As you can see, the basic applications for marketing research in board game development are easy enough to understand. Read reviews, watch people play games, pick an audience to design for, look at similar games, and play-test to make sure your game is good.

All of this is pretty traditional wisdom. Yet what is often missing is the bigger picture – the reason for doing all these things in the first place.

When doing market research in the board game industry, you have seven objectives:

  1. Figure out which gamers you want to serve.
  2. Make sure you are making a game for gamers who actually exist. (Failing to do so actually led to the collapse of a game project I did in 2018.)
  3. Find ways to please those gamers.
  4. Figure out where those gamers hang out, online and offline.
  5. Prove there is real demand for your game.
  6. Find similar projects to imitate and reference if you decide to run a Kickstarter.
  7. Refine your pitch using real market data if going to a publisher.

Tastes Change Over Time, So This Process Never Ends

It’s tempting to think that once you have found an audience – a group of gamers you really connect with – that you don’t have to do market research anymore. This is not the case.

People’s tastes change over time. Certain board game design trends fall out of favor or become cliche. Art styles wax and wane in popularity. The industry moves quickly and many gamers keep up with trends.

This doesn’t mean that you have to become a trend-chaser, always trying to make a game based on the latest hype cycle. It does mean, however, that before you initiate each project, you need to make sure that you are meeting a need that is still likely to exist in a year.

Keep in mind, board games take a while to develop.

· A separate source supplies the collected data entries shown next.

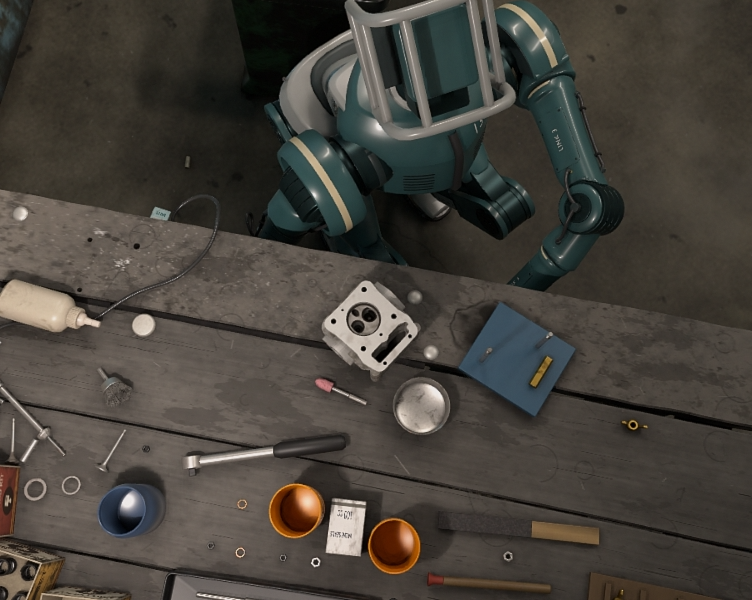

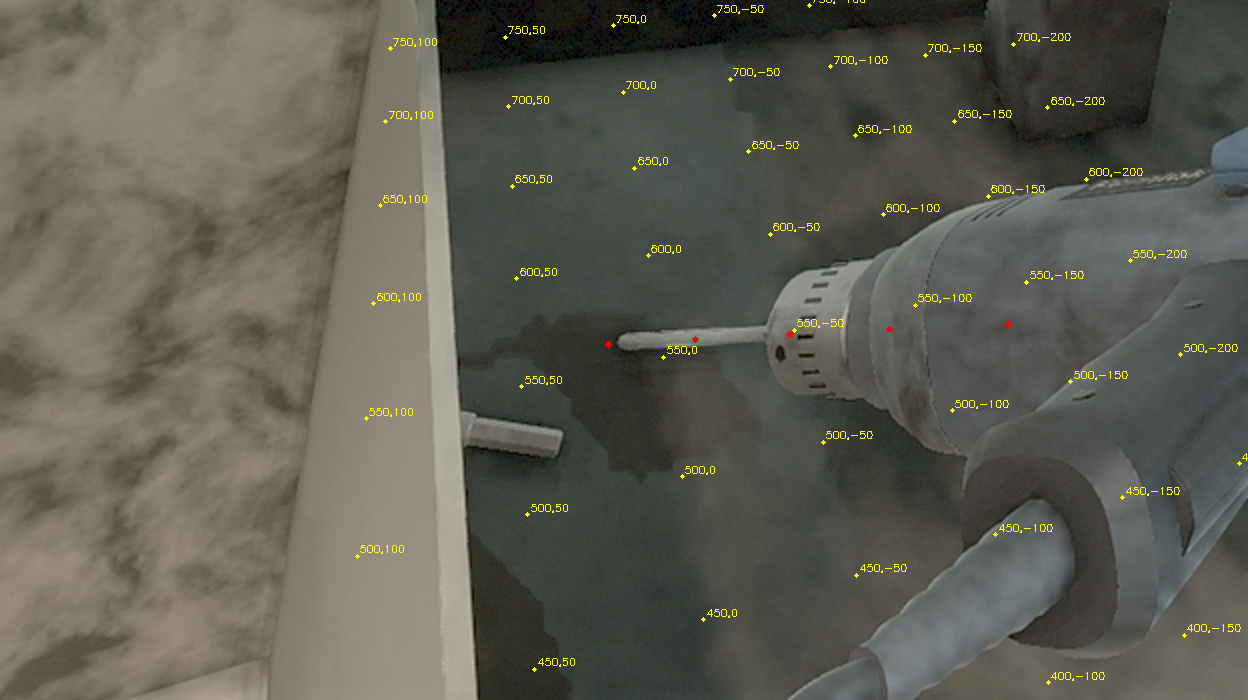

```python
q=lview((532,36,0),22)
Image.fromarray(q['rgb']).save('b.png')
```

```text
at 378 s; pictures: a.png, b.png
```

That’s why it makes sense to chase, say, a three-year-long trend toward science fiction themed games and not the latest current event.

Final Thoughts

Finding an audience for your board game is straightforward. By observing people’s behavior online and paying attention to their likes, interests, and needs, you can create games that gamers are more likely to enjoy. Through play-testing, you can refine your ideas and make sure that they live up to their promise.

Market research is how creators and companies identify people’s needs. That way, they are always making relevant, high-quality games to be enjoyed for years to come.